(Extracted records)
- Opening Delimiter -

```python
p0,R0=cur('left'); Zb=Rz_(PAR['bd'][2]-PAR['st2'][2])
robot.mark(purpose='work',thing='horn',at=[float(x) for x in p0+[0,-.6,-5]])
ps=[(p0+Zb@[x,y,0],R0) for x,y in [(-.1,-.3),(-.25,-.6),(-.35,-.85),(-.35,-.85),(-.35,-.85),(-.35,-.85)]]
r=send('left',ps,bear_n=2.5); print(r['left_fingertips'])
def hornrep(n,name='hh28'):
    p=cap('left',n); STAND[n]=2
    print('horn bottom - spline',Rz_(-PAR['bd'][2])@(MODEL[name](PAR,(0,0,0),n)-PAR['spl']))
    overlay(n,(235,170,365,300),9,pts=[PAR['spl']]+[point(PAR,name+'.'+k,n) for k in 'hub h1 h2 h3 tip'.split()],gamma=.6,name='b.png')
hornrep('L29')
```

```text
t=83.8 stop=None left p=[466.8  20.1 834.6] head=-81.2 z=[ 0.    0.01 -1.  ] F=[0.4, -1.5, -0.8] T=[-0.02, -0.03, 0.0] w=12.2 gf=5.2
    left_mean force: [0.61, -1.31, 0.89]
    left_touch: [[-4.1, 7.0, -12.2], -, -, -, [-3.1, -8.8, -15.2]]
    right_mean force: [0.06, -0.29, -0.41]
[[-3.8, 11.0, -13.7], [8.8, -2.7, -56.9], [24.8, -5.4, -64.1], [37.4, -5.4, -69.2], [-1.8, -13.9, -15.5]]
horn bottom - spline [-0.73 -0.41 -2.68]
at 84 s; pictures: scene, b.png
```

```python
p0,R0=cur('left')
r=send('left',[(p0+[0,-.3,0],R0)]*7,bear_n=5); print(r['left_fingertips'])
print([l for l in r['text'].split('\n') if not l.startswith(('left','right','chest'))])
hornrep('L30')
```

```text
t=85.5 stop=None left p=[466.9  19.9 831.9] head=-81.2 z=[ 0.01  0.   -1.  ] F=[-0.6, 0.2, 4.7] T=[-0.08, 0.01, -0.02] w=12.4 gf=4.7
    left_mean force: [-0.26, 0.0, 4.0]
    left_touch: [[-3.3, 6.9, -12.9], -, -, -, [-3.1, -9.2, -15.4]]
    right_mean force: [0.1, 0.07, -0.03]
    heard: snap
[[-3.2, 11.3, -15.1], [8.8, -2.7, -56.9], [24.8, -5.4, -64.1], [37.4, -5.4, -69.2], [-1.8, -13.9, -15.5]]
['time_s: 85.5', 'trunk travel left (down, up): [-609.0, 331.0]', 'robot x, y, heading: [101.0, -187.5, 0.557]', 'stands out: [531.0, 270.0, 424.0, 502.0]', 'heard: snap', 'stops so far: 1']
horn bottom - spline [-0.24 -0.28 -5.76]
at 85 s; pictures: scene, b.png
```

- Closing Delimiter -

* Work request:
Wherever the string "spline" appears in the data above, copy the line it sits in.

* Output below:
    print('horn bottom - spline',Rz_(-PAR['bd'][2])@(MODEL[name](PAR,(0,0,0),n)-PAR['spl']))
horn bottom - spline [-0.73 -0.41 -2.68]
horn bottom - spline [-0.24 -0.28 -5.76]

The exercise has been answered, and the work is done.